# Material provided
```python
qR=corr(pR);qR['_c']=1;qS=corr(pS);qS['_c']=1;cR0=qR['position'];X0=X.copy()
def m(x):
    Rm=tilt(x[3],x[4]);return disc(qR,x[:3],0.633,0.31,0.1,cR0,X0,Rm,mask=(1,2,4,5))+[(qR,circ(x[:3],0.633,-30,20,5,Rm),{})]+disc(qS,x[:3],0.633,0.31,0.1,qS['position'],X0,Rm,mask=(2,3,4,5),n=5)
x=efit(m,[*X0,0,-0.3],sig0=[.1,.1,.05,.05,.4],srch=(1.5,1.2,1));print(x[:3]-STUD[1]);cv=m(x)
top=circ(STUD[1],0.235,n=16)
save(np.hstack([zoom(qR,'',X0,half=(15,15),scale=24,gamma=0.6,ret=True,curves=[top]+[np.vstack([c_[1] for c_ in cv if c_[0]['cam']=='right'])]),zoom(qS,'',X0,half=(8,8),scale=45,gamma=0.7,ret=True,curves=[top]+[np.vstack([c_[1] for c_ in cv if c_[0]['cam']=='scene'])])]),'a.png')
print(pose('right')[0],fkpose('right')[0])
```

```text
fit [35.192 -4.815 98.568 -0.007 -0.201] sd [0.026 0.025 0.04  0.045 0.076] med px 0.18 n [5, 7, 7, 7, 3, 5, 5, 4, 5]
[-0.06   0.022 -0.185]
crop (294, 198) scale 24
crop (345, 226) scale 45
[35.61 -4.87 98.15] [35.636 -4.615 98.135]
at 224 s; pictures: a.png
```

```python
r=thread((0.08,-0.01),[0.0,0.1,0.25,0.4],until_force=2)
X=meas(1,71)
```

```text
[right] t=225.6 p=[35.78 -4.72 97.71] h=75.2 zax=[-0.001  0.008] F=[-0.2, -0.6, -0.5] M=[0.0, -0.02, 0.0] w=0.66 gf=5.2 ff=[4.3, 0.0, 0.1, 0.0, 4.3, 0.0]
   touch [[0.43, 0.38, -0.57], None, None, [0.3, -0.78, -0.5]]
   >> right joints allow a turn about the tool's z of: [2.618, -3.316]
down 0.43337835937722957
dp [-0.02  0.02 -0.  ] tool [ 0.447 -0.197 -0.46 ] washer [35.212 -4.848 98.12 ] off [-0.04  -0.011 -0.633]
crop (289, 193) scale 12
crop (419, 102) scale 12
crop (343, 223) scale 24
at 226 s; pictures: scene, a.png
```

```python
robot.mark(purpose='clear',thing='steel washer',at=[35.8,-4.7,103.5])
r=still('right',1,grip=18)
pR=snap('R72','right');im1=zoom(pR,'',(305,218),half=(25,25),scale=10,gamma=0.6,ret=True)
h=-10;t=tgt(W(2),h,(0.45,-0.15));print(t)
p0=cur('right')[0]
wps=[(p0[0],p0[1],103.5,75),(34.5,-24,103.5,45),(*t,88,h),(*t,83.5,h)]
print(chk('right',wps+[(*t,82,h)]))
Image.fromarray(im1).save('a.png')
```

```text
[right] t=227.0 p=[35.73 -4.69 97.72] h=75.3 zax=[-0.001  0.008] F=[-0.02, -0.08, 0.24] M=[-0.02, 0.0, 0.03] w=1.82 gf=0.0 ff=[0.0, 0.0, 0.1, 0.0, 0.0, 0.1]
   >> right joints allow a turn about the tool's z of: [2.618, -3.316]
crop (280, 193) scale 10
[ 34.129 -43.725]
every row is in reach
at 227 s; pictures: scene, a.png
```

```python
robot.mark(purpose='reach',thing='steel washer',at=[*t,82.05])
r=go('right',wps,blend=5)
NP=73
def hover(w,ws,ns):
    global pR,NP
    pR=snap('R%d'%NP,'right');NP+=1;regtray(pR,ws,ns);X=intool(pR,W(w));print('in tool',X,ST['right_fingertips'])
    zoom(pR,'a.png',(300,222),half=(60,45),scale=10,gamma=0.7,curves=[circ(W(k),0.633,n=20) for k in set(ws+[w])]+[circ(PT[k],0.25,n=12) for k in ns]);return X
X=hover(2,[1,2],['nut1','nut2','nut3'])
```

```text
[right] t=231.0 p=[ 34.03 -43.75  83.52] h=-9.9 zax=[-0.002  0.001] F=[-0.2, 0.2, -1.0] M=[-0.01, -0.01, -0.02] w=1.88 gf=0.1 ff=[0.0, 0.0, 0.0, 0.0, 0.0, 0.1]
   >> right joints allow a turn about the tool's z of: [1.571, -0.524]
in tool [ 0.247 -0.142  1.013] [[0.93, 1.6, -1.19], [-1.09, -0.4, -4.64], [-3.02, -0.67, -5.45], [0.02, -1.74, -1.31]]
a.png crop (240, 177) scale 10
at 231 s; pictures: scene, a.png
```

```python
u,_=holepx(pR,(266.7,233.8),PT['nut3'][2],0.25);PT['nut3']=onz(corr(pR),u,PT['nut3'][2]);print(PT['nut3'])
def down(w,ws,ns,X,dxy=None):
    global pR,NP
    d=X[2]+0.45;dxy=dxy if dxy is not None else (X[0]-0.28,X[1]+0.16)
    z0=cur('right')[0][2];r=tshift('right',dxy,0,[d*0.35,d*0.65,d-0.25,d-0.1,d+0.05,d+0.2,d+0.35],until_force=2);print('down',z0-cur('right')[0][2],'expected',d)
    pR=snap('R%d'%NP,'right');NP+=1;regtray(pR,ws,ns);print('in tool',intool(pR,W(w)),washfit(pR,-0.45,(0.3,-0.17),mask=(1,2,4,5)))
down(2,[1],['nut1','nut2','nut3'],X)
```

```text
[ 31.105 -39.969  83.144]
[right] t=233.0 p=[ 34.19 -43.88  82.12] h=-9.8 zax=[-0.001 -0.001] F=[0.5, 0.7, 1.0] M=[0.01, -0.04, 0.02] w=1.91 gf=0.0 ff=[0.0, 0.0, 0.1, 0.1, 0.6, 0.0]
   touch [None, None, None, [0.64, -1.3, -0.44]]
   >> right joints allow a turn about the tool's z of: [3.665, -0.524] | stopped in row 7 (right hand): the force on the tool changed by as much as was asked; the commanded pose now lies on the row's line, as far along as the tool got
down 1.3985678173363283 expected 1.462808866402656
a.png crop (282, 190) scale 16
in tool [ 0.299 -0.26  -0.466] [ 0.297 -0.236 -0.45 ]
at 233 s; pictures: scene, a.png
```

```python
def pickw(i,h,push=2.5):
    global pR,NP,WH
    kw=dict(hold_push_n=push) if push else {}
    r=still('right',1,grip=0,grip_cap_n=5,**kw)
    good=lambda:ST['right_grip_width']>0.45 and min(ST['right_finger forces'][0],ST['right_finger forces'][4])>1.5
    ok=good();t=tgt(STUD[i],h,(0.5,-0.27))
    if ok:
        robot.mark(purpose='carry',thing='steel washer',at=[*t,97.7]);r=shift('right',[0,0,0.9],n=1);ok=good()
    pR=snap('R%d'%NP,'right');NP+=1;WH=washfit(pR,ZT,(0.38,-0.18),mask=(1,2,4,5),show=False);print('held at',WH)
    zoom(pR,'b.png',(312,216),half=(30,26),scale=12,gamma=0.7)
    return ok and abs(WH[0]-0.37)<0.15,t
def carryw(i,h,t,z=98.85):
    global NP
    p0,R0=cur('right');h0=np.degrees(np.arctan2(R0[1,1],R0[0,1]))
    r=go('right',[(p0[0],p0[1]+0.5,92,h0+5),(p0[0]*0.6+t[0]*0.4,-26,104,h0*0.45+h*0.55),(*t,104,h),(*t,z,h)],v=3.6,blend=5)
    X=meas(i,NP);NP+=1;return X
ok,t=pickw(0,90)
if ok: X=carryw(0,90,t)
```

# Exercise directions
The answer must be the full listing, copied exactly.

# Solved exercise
```python
qR=corr(pR);qR['_c']=1;qS=corr(pS);qS['_c']=1;cR0=qR['position'];X0=X.copy()
def m(x):
    Rm=tilt(x[3],x[4]);return disc(qR,x[:3],0.633,0.31,0.1,cR0,X0,Rm,mask=(1,2,4,5))+[(qR,circ(x[:3],0.633,-30,20,5,Rm),{})]+disc(qS,x[:3],0.633,0.31,0.1,qS['position'],X0,Rm,mask=(2,3,4,5),n=5)
x=efit(m,[*X0,0,-0.3],sig0=[.1,.1,.05,.05,.4],srch=(1.5,1.2,1));print(x[:3]-STUD[1]);cv=m(x)
top=circ(STUD[1],0.235,n=16)
save(np.hstack([zoom(qR,'',X0,half=(15,15),scale=24,gamma=0.6,ret=True,curves=[top]+[np.vstack([c_[1] for c_ in cv if c_[0]['cam']=='right'])]),zoom(qS,'',X0,half=(8,8),scale=45,gamma=0.7,ret=True,curves=[top]+[np.vstack([c_[1] for c_ in cv if c_[0]['cam']=='scene'])])]),'a.png')
print(pose('right')[0],fkpose('right')[0])
```

```text
fit [35.192 -4.815 98.568 -0.007 -0.201] sd [0.026 0.025 0.04  0.045 0.076] med px 0.18 n [5, 7, 7, 7, 3, 5, 5, 4, 5]
[-0.06   0.022 -0.185]
crop (294, 198) scale 24
crop (345, 226) scale 45
[35.61 -4.87 98.15] [35.636 -4.615 98.135]
at 224 s; pictures: a.png
```

```python
r=thread((0.08,-0.01),[0.0,0.1,0.25,0.4],until_force=2)
X=meas(1,71)
```

```text
[right] t=225.6 p=[35.78 -4.72 97.71] h=75.2 zax=[-0.001  0.008] F=[-0.2, -0.6, -0.5] M=[0.0, -0.02, 0.0] w=0.66 gf=5.2 ff=[4.3, 0.0, 0.1, 0.0, 4.3, 0.0]
   touch [[0.43, 0.38, -0.57], None, None, [0.3, -0.78, -0.5]]
   >> right joints allow a turn about the tool's z of: [2.618, -3.316]
down 0.43337835937722957
dp [-0.02  0.02 -0.  ] tool [ 0.447 -0.197 -0.46 ] washer [35.212 -4.848 98.12 ] off [-0.04  -0.011 -0.633]
crop (289, 193) scale 12
crop (419, 102) scale 12
crop (343, 223) scale 24
at 226 s; pictures: scene, a.png
```

```python
robot.mark(purpose='clear',thing='steel washer',at=[35.8,-4.7,103.5])
r=still('right',1,grip=18)
pR=snap('R72','right');im1=zoom(pR,'',(305,218),half=(25,25),scale=10,gamma=0.6,ret=True)
h=-10;t=tgt(W(2),h,(0.45,-0.15));print(t)
p0=cur('right')[0]
wps=[(p0[0],p0[1],103.5,75),(34.5,-24,103.5,45),(*t,88,h),(*t,83.5,h)]
print(chk('right',wps+[(*t,82,h)]))
Image.fromarray(im1).save('a.png')
```

```text
[right] t=227.0 p=[35.73 -4.69 97.72] h=75.3 zax=[-0.001  0.008] F=[-0.02, -0.08, 0.24] M=[-0.02, 0.0, 0.03] w=1.82 gf=0.0 ff=[0.0, 0.0, 0.1, 0.0, 0.0, 0.1]
   >> right joints allow a turn about the tool's z of: [2.618, -3.316]
crop (280, 193) scale 10
[ 34.129 -43.725]
every row is in reach
at 227 s; pictures: scene, a.png
```

```python
robot.mark(purpose='reach',thing='steel washer',at=[*t,82.05])
r=go('right',wps,blend=5)
NP=73
def hover(w,ws,ns):
    global pR,NP
    pR=snap('R%d'%NP,'right');NP+=1;regtray(pR,ws,ns);X=intool(pR,W(w));print('in tool',X,ST['right_fingertips'])
    zoom(pR,'a.png',(300,222),half=(60,45),scale=10,gamma=0.7,curves=[circ(W(k),0.633,n=20) for k in set(ws+[w])]+[circ(PT[k],0.25,n=12) for k in ns]);return X
X=hover(2,[1,2],['nut1','nut2','nut3'])
```

```text
[right] t=231.0 p=[ 34.03 -43.75  83.52] h=-9.9 zax=[-0.002  0.001] F=[-0.2, 0.2, -1.0] M=[-0.01, -0.01, -0.02] w=1.88 gf=0.1 ff=[0.0, 0.0, 0.0, 0.0, 0.0, 0.1]
   >> right joints allow a turn about the tool's z of: [1.571, -0.524]
in tool [ 0.247 -0.142  1.013] [[0.93, 1.6, -1.19], [-1.09, -0.4, -4.64], [-3.02, -0.67, -5.45], [0.02, -1.74, -1.31]]
a.png crop (240, 177) scale 10
at 231 s; pictures: scene, a.png
```

```python
u,_=holepx(pR,(266.7,233.8),PT['nut3'][2],0.25);PT['nut3']=onz(corr(pR),u,PT['nut3'][2]);print(PT['nut3'])
def down(w,ws,ns,X,dxy=None):
    global pR,NP
    d=X[2]+0.45;dxy=dxy if dxy is not None else (X[0]-0.28,X[1]+0.16)
    z0=cur('right')[0][2];r=tshift('right',dxy,0,[d*0.35,d*0.65,d-0.25,d-0.1,d+0.05,d+0.2,d+0.35],until_force=2);print('down',z0-cur('right')[0][2],'expected',d)
    pR=snap('R%d'%NP,'right');NP+=1;regtray(pR,ws,ns);print('in tool',intool(pR,W(w)),washfit(pR,-0.45,(0.3,-0.17),mask=(1,2,4,5)))
down(2,[1],['nut1','nut2','nut3'],X)
```

```text
[ 31.105 -39.969  83.144]
[right] t=233.0 p=[ 34.19 -43.88  82.12] h=-9.8 zax=[-0.001 -0.001] F=[0.5, 0.7, 1.0] M=[0.01, -0.04, 0.02] w=1.91 gf=0.0 ff=[0.0, 0.0, 0.1, 0.1, 0.6, 0.0]
   touch [None, None, None, [0.64, -1.3, -0.44]]
   >> right joints allow a turn about the tool's z of: [3.665, -0.524] | stopped in row 7 (right hand): the force on the tool changed by as much as was asked; the commanded pose now lies on the row's line, as far along as the tool got
down 1.3985678173363283 expected 1.462808866402656
a.png crop (282, 190) scale 16
in tool [ 0.299 -0.26  -0.466] [ 0.297 -0.236 -0.45 ]
at 233 s; pictures: scene, a.png
```

```python
def pickw(i,h,push=2.5):
    global pR,NP,WH
    kw=dict(hold_push_n=push) if push else {}
    r=still('right',1,grip=0,grip_cap_n=5,**kw)
    good=lambda:ST['right_grip_width']>0.45 and min(ST['right_finger forces'][0],ST['right_finger forces'][4])>1.5
    ok=good();t=tgt(STUD[i],h,(0.5,-0.27))
    if ok:
        robot.mark(purpose='carry',thing='steel washer',at=[*t,97.7]);r=shift('right',[0,0,0.9],n=1);ok=good()
    pR=snap('R%d'%NP,'right');NP+=1;WH=washfit(pR,ZT,(0.38,-0.18),mask=(1,2,4,5),show=False);print('held at',WH)
    zoom(pR,'b.png',(312,216),half=(30,26),scale=12,gamma=0.7)
    return ok and abs(WH[0]-0.37)<0.15,t
def carryw(i,h,t,z=98.85):
    global NP
    p0,R0=cur('right');h0=np.degrees(np.arctan2(R0[1,1],R0[0,1]))
    r=go('right',[(p0[0],p0[1]+0.5,92,h0+5),(p0[0]*0.6+t[0]*0.4,-26,104,h0*0.45+h*0.55),(*t,104,h),(*t,z,h)],v=3.6,blend=5)
    X=meas(i,NP);NP+=1;return X
ok,t=pickw(0,90)
if ok: X=carryw(0,90,t)
```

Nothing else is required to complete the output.